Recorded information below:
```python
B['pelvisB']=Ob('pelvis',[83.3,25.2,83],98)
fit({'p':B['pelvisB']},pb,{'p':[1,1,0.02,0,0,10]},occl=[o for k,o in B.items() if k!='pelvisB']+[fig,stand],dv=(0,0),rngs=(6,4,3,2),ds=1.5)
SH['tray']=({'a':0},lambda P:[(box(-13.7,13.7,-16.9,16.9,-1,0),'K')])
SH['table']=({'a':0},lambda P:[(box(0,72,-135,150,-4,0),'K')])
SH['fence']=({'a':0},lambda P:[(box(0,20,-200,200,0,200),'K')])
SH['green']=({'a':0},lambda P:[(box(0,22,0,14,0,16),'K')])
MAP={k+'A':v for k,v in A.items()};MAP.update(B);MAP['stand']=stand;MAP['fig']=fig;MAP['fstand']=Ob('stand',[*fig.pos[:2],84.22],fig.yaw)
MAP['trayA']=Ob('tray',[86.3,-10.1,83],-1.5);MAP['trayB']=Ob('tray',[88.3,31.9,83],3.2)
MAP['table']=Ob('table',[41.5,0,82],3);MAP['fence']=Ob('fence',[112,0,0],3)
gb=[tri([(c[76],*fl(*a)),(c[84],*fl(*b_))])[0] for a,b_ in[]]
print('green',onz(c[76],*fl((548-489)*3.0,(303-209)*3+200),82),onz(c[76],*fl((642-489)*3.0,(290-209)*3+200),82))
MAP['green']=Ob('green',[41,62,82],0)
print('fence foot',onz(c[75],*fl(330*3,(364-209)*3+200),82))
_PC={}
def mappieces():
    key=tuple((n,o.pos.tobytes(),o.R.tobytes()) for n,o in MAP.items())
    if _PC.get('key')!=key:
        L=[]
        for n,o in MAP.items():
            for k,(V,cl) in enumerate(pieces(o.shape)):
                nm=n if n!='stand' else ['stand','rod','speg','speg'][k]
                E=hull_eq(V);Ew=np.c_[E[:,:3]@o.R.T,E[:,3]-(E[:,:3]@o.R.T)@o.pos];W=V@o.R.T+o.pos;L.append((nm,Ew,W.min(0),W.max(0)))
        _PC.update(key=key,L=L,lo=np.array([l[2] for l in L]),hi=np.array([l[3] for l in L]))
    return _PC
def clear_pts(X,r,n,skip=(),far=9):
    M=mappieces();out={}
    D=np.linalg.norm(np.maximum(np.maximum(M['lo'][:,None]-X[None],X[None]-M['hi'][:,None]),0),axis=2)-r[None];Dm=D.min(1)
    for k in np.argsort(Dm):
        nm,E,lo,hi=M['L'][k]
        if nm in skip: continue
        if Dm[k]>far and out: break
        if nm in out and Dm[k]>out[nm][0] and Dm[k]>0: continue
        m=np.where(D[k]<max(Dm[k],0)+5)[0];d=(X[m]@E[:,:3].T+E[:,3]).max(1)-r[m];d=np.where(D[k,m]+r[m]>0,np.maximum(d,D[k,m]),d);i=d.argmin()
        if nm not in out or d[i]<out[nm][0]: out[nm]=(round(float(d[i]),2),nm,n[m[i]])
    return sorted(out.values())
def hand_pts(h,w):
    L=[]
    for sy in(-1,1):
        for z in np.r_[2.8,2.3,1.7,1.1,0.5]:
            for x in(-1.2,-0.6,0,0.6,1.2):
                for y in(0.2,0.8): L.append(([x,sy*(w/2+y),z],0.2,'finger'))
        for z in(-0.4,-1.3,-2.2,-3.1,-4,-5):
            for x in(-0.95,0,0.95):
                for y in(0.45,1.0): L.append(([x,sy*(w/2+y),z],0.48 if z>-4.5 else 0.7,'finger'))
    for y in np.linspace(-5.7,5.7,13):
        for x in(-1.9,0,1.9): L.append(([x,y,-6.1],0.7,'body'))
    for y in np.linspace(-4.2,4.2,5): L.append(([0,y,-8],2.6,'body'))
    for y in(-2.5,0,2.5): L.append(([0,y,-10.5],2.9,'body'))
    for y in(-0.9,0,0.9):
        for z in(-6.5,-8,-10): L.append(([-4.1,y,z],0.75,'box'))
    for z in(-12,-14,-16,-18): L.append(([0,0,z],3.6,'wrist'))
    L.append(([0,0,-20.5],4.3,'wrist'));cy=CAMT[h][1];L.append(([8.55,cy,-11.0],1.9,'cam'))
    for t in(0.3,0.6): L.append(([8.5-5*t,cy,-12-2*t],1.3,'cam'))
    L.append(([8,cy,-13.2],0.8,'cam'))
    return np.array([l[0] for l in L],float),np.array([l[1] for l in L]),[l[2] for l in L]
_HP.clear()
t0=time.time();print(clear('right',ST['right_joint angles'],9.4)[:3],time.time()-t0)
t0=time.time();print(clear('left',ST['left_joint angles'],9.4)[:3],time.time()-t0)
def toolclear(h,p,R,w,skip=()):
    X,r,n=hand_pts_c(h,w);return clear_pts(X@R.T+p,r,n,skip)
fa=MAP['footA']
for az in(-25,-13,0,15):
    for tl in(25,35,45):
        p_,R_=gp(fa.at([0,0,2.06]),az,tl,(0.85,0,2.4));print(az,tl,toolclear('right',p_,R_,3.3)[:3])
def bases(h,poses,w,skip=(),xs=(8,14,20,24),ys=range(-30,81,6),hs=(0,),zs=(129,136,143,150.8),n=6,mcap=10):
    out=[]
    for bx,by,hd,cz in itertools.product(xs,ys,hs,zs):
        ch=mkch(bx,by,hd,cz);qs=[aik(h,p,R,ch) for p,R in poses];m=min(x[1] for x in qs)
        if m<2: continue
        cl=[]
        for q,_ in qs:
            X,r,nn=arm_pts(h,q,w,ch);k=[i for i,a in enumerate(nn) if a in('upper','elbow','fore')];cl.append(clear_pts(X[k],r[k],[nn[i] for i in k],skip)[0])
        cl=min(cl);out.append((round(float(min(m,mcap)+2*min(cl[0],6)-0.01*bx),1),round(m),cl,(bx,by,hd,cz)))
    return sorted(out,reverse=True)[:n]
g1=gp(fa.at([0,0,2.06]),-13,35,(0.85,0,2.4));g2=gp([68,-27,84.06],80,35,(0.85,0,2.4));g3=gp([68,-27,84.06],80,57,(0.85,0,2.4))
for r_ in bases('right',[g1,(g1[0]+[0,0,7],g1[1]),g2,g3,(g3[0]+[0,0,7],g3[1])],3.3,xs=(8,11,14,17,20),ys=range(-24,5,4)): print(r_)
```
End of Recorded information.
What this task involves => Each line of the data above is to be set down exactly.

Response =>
```python
B['pelvisB']=Ob('pelvis',[83.3,25.2,83],98)
fit({'p':B['pelvisB']},pb,{'p':[1,1,0.02,0,0,10]},occl=[o for k,o in B.items() if k!='pelvisB']+[fig,stand],dv=(0,0),rngs=(6,4,3,2),ds=1.5)
SH['tray']=({'a':0},lambda P:[(box(-13.7,13.7,-16.9,16.9,-1,0),'K')])
SH['table']=({'a':0},lambda P:[(box(0,72,-135,150,-4,0),'K')])
SH['fence']=({'a':0},lambda P:[(box(0,20,-200,200,0,200),'K')])
SH['green']=({'a':0},lambda P:[(box(0,22,0,14,0,16),'K')])
MAP={k+'A':v for k,v in A.items()};MAP.update(B);MAP['stand']=stand;MAP['fig']=fig;MAP['fstand']=Ob('stand',[*fig.pos[:2],84.22],fig.yaw)
MAP['trayA']=Ob('tray',[86.3,-10.1,83],-1.5);MAP['trayB']=Ob('tray',[88.3,31.9,83],3.2)
MAP['table']=Ob('table',[41.5,0,82],3);MAP['fence']=Ob('fence',[112,0,0],3)
gb=[tri([(c[76],*fl(*a)),(c[84],*fl(*b_))])[0] for a,b_ in[]]
print('green',onz(c[76],*fl((548-489)*3.0,(303-209)*3+200),82),onz(c[76],*fl((642-489)*3.0,(290-209)*3+200),82))
MAP['green']=Ob('green',[41,62,82],0)
print('fence foot',onz(c[75],*fl(330*3,(364-209)*3+200),82))
_PC={}
def mappieces():
    key=tuple((n,o.pos.tobytes(),o.R.tobytes()) for n,o in MAP.items())
    if _PC.get('key')!=key:
        L=[]
        for n,o in MAP.items():
            for k,(V,cl) in enumerate(pieces(o.shape)):
                nm=n if n!='stand' else ['stand','rod','speg','speg'][k]
                E=hull_eq(V);Ew=np.c_[E[:,:3]@o.R.T,E[:,3]-(E[:,:3]@o.R.T)@o.pos];W=V@o.R.T+o.pos;L.append((nm,Ew,W.min(0),W.max(0)))
        _PC.update(key=key,L=L,lo=np.array([l[2] for l in L]),hi=np.array([l[3] for l in L]))
    return _PC
def clear_pts(X,r,n,skip=(),far=9):
    M=mappieces();out={}
    D=np.linalg.norm(np.maximum(np.maximum(M['lo'][:,None]-X[None],X[None]-M['hi'][:,None]),0),axis=2)-r[None];Dm=D.min(1)
    for k in np.argsort(Dm):
        nm,E,lo,hi=M['L'][k]
        if nm in skip: continue
        if Dm[k]>far and out: break
        if nm in out and Dm[k]>out[nm][0] and Dm[k]>0: continue
        m=np.where(D[k]<max(Dm[k],0)+5)[0];d=(X[m]@E[:,:3].T+E[:,3]).max(1)-r[m];d=np.where(D[k,m]+r[m]>0,np.maximum(d,D[k,m]),d);i=d.argmin()
        if nm not in out or d[i]<out[nm][0]: out[nm]=(round(float(d[i]),2),nm,n[m[i]])
    return sorted(out.values())
def hand_pts(h,w):
    L=[]
    for sy in(-1,1):
        for z in np.r_[2.8,2.3,1.7,1.1,0.5]:
            for x in(-1.2,-0.6,0,0.6,1.2):
                for y in(0.2,0.8): L.append(([x,sy*(w/2+y),z],0.2,'finger'))
        for z in(-0.4,-1.3,-2.2,-3.1,-4,-5):
            for x in(-0.95,0,0.95):
                for y in(0.45,1.0): L.append(([x,sy*(w/2+y),z],0.48 if z>-4.5 else 0.7,'finger'))
    for y in np.linspace(-5.7,5.7,13):
        for x in(-1.9,0,1.9): L.append(([x,y,-6.1],0.7,'body'))
    for y in np.linspace(-4.2,4.2,5): L.append(([0,y,-8],2.6,'body'))
    for y in(-2.5,0,2.5): L.append(([0,y,-10.5],2.9,'body'))
    for y in(-0.9,0,0.9):
        for z in(-6.5,-8,-10): L.append(([-4.1,y,z],0.75,'box'))
    for z in(-12,-14,-16,-18): L.append(([0,0,z],3.6,'wrist'))
    L.append(([0,0,-20.5],4.3,'wrist'));cy=CAMT[h][1];L.append(([8.55,cy,-11.0],1.9,'cam'))
    for t in(0.3,0.6): L.append(([8.5-5*t,cy,-12-2*t],1.3,'cam'))
    L.append(([8,cy,-13.2],0.8,'cam'))
    return np.array([l[0] for l in L],float),np.array([l[1] for l in L]),[l[2] for l in L]
_HP.clear()
t0=time.time();print(clear('right',ST['right_joint angles'],9.4)[:3],time.time()-t0)
t0=time.time();print(clear('left',ST['left_joint angles'],9.4)[:3],time.time()-t0)
def toolclear(h,p,R,w,skip=()):
    X,r,n=hand_pts_c(h,w);return clear_pts(X@R.T+p,r,n,skip)
fa=MAP['footA']
for az in(-25,-13,0,15):
    for tl in(25,35,45):
        p_,R_=gp(fa.at([0,0,2.06]),az,tl,(0.85,0,2.4));print(az,tl,toolclear('right',p_,R_,3.3)[:3])
def bases(h,poses,w,skip=(),xs=(8,14,20,24),ys=range(-30,81,6),hs=(0,),zs=(129,136,143,150.8),n=6,mcap=10):
    out=[]
    for bx,by,hd,cz in itertools.product(xs,ys,hs,zs):
        ch=mkch(bx,by,hd,cz);qs=[aik(h,p,R,ch) for p,R in poses];m=min(x[1] for x in qs)
        if m<2: continue
        cl=[]
        for q,_ in qs:
            X,r,nn=arm_pts(h,q,w,ch);k=[i for i,a in enumerate(nn) if a in('upper','elbow','fore')];cl.append(clear_pts(X[k],r[k],[nn[i] for i in k],skip)[0])
        cl=min(cl);out.append((round(float(min(m,mcap)+2*min(cl[0],6)-0.01*bx),1),round(m),cl,(bx,by,hd,cz)))
    return sorted(out,reverse=True)[:n]
g1=gp(fa.at([0,0,2.06]),-13,35,(0.85,0,2.4));g2=gp([68,-27,84.06],80,35,(0.85,0,2.4));g3=gp([68,-27,84.06],80,57,(0.85,0,2.4))
for r_ in bases('right',[g1,(g1[0]+[0,0,7],g1[1]),g2,g3,(g3[0]+[0,0,7],g3[1])],3.3,xs=(8,11,14,17,20),ys=range(-24,5,4)): print(r_)
```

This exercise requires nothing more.